Sehr geehrter Herr Licht,

   haben Sie herzlichen Dank für Ihre sehr ausführliche Antwort. Ihre Ausführen haben mich  indessen von der absoluten Notwendigkeit, die Zeder jetzt  fällen zu müssen, nicht überzeugt.

 Es versteht sich, daß niemand das persönliche Risiko übernehmen will, auch bei noch so geringer Eintrittswahrscheinlichkeit für Personenschäden aufkommen zu müssen. Von daher ist bei den vorgebrachten Bedenken jeder Amtsträger oder politisch Verantwortliche besorgt, in Haftung genommen zu werden. Der Ratsbeschluss ist somit nachvollziehbar.

 Versicherungen sind darauf spezialisiert, solche Risiken abzuschätzen und auf der Basis von Eintrittswahrscheinlichkeiten und möglichen Schäden zu kalkulieren und Prämienangebote zu machen. Auch Sie würden sich nicht hinter das Steuer Ihres Autos setzen, wenn Sie nicht eine KFZ-Versicherung hätten, die Ihnen ein möglicherweise existenzgefährdendes Risiko abnimmt. Es entzieht sich meiner Kenntnis, ob dieser Gedanke, dieses spezielle Risiko gesondert abzusichern,  in der Verwaltung bereits aufgegriffen wurde.  

 Darüber hinaus möchte ich zu bedenken geben:  

 1. Sie schreiben, daß der Baum seit vielen Jahren vom Kiefern-Braunporling befallen sein.  Ich selbst habe die Zeder mehrfach aufgesucht und keine Fruchtkörper dieses  Pilzes gefunden. Das bedeutet natürlich nicht, daß das Myzelium dieses Pilzes nicht doch vorhanden ist. Vermutlich hat jemand in Fürsorge um den Baum die  an sich auffälligen Fruchtkörper einfach entfernt. Von daher will ich nicht den Befall nicht in Abrede stellen.

 2. Die Tatsache, daß die Zeder den schweren Stürmen und auch gegenwärtigen Starkwinden  bisher widerstanden hat, spricht ja gerade für deren  Standfestigkeit.

 3. Ein Sicherheitsbereich von 60 Metern rund um den Stamm ist m.E. übertrieben, da der Baum nur etwa halb so hoch ist.
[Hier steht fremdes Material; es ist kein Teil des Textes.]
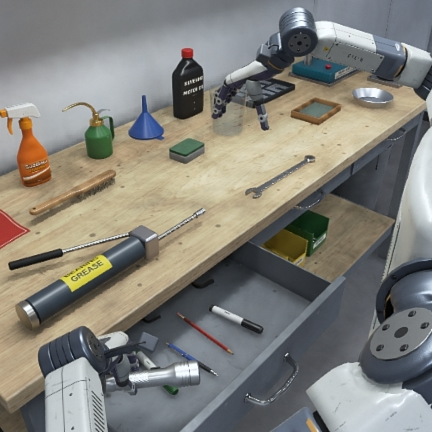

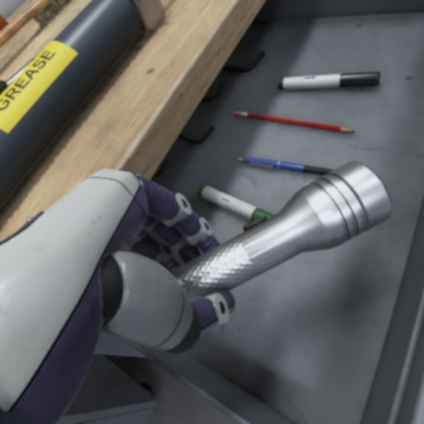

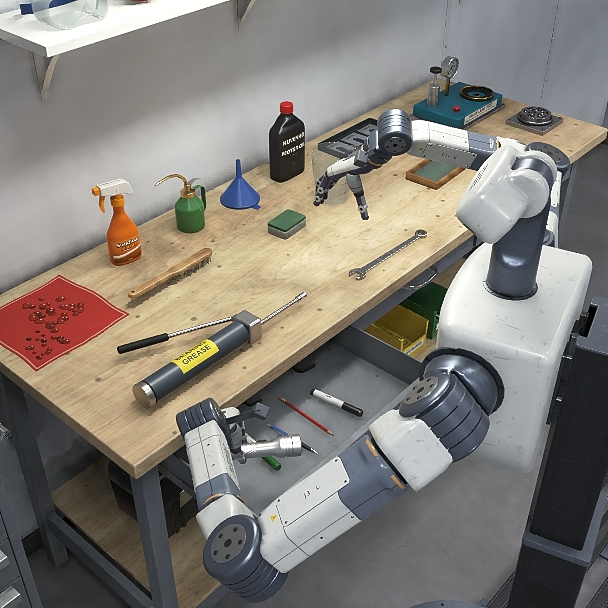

Zwar ist bei Baumfällungen in forstwirtschaftlicher Umgebung im Wald ein Sicherheitsbereich vom zwei- bis dreifachen  der Wipfelhöhe Vorschrift. Dies ist jedoch der Gefahr geschuldet, daß der Baum beim Fallen andere Bäume mitreißt. Diese Situation ist mit der am Standort der Zeder nicht vergleichbar.

 Der in den Raum gestellte Vorschlag, mittels einer Zugbelastung periodisch  die Standfestigkeit des Baumes zu testen, erscheint sinnvoll. Über ein Drahtseil, dessen Schlaufe auf halber Stammhöhe angebracht wäre, ließe sich eine Zug- und Rüttelbelastung simulieren, die einem schweren Sturm entspricht.